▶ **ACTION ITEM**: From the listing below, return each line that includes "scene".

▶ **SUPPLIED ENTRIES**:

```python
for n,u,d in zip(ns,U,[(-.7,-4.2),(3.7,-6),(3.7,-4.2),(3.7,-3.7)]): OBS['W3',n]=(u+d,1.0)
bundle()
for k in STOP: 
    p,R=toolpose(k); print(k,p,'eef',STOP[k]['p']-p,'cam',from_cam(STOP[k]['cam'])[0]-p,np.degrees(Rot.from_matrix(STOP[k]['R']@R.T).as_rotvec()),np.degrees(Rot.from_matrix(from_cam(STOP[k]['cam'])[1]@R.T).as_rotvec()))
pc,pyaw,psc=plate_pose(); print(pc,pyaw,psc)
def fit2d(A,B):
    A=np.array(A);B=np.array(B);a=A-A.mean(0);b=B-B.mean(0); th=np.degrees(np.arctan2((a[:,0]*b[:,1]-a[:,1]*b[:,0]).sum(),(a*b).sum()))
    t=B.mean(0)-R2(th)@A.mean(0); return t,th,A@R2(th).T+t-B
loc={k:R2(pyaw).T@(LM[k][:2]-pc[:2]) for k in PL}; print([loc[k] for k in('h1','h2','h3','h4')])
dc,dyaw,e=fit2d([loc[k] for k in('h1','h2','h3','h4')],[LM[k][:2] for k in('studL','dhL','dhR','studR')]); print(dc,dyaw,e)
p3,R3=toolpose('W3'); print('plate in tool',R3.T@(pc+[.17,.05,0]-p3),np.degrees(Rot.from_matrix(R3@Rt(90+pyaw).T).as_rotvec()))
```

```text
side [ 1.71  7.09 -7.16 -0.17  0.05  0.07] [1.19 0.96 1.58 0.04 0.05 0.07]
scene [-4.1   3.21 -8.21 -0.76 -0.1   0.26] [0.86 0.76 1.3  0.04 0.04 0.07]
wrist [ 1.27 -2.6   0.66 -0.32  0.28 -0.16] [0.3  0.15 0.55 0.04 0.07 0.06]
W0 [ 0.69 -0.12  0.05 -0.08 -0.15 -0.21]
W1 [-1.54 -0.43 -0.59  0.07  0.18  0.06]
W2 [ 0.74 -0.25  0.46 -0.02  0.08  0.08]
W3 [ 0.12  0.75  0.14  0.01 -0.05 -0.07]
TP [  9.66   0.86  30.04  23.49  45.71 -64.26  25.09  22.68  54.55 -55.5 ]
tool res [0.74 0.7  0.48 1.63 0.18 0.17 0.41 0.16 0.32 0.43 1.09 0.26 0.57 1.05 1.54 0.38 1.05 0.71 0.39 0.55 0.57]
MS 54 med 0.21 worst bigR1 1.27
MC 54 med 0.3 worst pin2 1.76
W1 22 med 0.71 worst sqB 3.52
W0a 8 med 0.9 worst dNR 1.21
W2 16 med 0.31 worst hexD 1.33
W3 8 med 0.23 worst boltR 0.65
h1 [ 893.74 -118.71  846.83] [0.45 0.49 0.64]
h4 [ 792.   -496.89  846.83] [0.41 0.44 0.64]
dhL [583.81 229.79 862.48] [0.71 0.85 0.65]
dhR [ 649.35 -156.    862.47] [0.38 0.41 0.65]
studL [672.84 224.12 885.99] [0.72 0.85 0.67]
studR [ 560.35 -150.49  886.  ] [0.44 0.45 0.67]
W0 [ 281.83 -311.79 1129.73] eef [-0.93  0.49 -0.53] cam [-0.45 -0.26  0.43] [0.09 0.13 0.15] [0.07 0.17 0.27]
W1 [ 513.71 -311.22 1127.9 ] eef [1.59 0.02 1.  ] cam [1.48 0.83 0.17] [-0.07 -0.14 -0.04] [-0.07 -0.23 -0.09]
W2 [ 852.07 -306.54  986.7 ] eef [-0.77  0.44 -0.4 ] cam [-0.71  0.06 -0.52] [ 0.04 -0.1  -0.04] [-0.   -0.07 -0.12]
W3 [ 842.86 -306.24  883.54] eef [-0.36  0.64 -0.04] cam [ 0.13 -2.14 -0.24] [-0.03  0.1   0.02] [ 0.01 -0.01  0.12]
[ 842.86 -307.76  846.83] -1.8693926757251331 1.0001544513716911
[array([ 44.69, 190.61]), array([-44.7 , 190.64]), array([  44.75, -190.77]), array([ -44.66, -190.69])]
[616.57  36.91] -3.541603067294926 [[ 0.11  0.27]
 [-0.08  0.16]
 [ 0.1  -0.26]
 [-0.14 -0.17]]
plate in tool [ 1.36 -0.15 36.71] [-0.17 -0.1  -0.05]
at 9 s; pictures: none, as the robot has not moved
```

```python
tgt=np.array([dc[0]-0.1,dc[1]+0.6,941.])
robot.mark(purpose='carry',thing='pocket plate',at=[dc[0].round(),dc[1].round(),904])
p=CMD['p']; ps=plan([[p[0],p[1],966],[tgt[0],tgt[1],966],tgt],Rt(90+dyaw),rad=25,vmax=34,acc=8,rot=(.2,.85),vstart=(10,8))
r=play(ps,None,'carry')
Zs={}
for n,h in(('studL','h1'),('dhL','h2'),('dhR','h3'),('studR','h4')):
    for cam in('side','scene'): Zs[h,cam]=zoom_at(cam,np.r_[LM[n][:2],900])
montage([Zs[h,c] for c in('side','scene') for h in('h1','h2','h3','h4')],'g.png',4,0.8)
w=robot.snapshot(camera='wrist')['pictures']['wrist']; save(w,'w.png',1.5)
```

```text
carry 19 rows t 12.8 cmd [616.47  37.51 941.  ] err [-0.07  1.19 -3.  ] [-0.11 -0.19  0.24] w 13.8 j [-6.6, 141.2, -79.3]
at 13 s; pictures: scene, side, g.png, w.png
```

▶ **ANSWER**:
scene [-4.1   3.21 -8.21 -0.76 -0.1   0.26] [0.86 0.76 1.3  0.04 0.04 0.07]
    for cam in('side','scene'): Zs[h,cam]=zoom_at(cam,np.r_[LM[n][:2],900])
montage([Zs[h,c] for c in('side','scene') for h in('h1','h2','h3','h4')],'g.png',4,0.8)
at 13 s; pictures: scene, side, g.png, w.png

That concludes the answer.